In addition to the live performances, Sharp and Horowitz have curated a body of installed works for the Disklavier to be presented for audiences to visit at their leisure during daytime hours, on April 2 and 3. These will include pieces by composers Dan Becker, Anthony Coleman, Fred Frith, Annie Gosfield, Seth Horvitz, Dafna Natalli, Veniero Rizzardi, Frank Rothkamm, Carl Stone, Hans Tammen, and more.
Full Coordinates:
When: Live Performance Saturday April 2nd @ 8 p.m.
Gallery hours: Saturday from 12-4 p.m.; Sunday from 12-6 p.m.
Where: White Box, 329 Broome St., NYC
Tickets: $15/$10 for students/seniors and EMF members.
The installations are free of charge and open to the public.
Info: For more information on the event, please visit EMF Productions, email emfproductions@emf.org, or call (888) 749-9998.

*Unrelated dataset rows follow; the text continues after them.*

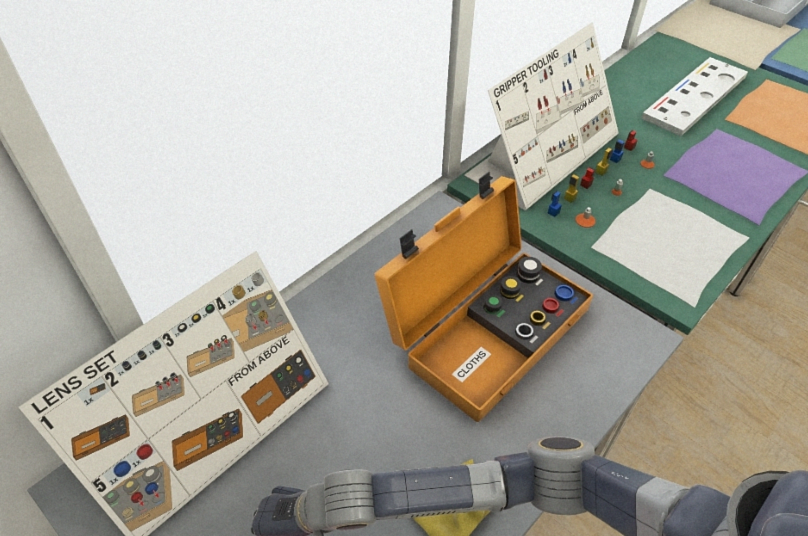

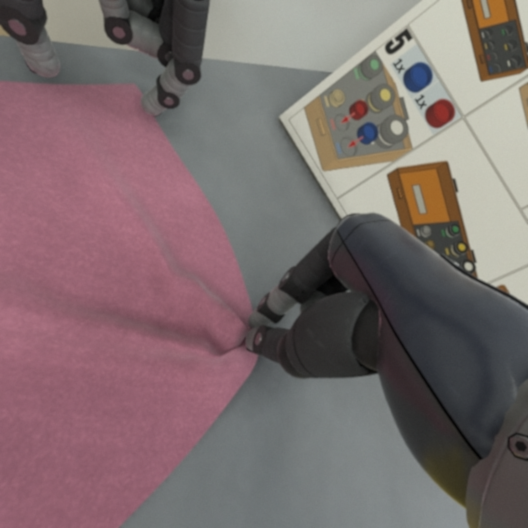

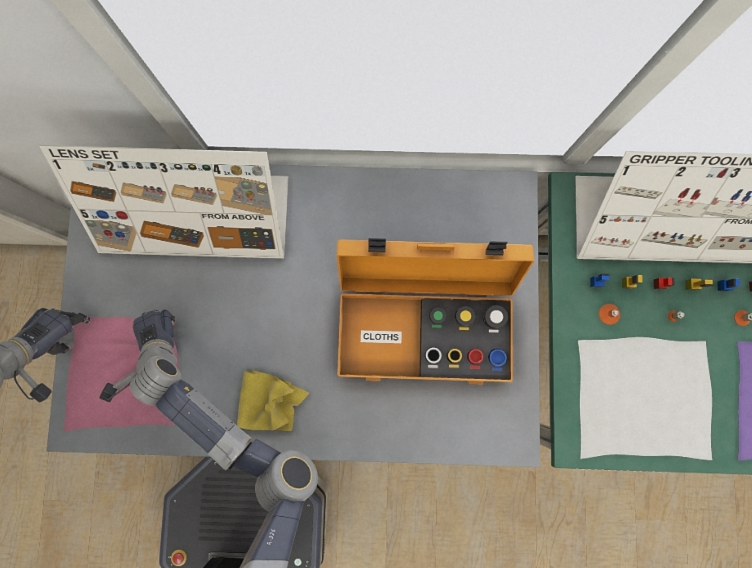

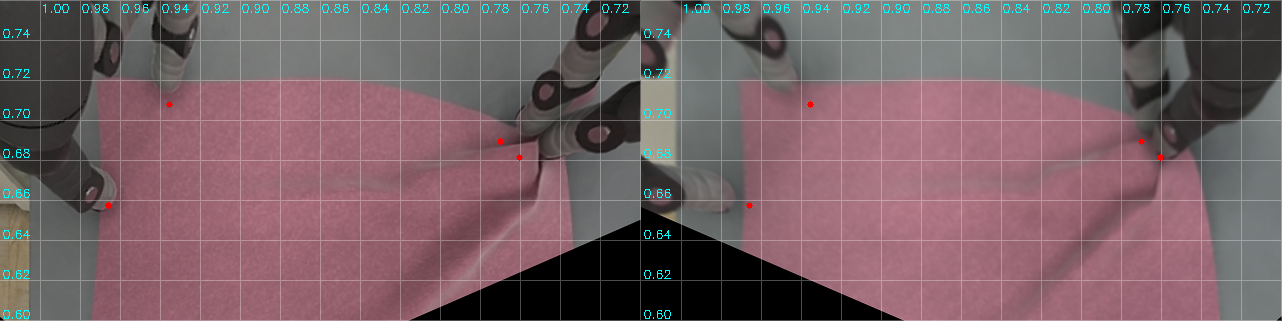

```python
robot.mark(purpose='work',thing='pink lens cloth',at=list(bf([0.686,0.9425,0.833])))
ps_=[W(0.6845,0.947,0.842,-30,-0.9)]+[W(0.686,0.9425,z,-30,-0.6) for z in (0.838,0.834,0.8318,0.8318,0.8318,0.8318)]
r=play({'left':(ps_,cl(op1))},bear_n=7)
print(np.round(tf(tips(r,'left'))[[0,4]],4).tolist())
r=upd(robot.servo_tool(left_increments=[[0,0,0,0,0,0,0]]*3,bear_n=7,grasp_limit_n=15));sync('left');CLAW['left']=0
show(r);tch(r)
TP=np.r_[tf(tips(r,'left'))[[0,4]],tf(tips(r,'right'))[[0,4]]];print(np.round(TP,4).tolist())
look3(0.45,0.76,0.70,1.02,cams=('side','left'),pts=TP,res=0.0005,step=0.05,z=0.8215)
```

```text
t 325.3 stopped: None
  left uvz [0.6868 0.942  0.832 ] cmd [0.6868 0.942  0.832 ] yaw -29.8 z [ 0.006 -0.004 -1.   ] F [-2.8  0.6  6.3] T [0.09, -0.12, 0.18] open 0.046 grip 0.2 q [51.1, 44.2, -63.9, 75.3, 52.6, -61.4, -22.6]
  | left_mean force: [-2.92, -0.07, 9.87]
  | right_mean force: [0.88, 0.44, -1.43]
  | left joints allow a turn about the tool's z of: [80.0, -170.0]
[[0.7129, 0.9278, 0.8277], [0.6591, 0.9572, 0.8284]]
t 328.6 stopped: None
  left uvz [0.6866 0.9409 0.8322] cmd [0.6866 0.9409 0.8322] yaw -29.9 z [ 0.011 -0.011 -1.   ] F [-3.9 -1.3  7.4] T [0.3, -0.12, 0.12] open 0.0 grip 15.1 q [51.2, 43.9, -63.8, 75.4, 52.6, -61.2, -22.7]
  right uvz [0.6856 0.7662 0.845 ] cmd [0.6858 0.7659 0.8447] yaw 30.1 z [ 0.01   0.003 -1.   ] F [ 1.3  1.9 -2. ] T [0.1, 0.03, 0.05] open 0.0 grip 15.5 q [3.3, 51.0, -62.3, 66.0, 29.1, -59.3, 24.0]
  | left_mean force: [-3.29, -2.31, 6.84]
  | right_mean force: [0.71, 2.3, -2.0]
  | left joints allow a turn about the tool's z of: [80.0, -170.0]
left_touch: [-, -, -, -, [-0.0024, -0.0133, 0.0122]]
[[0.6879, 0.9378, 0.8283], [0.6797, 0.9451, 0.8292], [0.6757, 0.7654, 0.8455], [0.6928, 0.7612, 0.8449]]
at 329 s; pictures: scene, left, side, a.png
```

Yamaha Disklavier grand piano provided courtesy of Yamaha Corporation of America.
More About the Artists:
Steve Horowitz’s 30-year career integrates his experiences as a bandleader with his explorations as a multi-faceted composer. Horowitz has a large catalog of music for traditional and unusual ensembles such as string quartet, woodwind quartet, orchestra, Disklavier, solo contrabass flute, and electro-acoustic chamber ensemble. His music has been heard at the Great American Music Hall in San Francisco, The Bimhuis in Amsterdam, and The Miller Theater and The Kitchen in NYC. He frequently collaborates with other artists – joining forces with an eclectic variety of musicians such as electric guitar wizards Elliott Sharp and Henry Kaiser, saxophone greats Lenny Pickett and Ralph Carney, The Clubfoot Orchestra, Glen Spearman, acoustic bassist Tatsu Aoki, and the Balkan music ensemble Zhaba. In addition to his work in chamber and concert music, Horowitz writes music for dance, film, television, cartoons, and interactive media (video games). He wrote the score to the award winning film Super Size Me and served as music supervisor and lead composer for the television show I Bet You Will (MTV). Horowitz’s audio expertise was honored in 1996 with a Grammy award for his engineering work on the compact disc True Life Blues, the Songs of Bill Monroe, winner of the best Bluegrass album 1996, and in 2003 with a Webby for his work with Nickelodeon Digital. Steve can be found working and touring with his various projects, and has released 15 compact discs to date.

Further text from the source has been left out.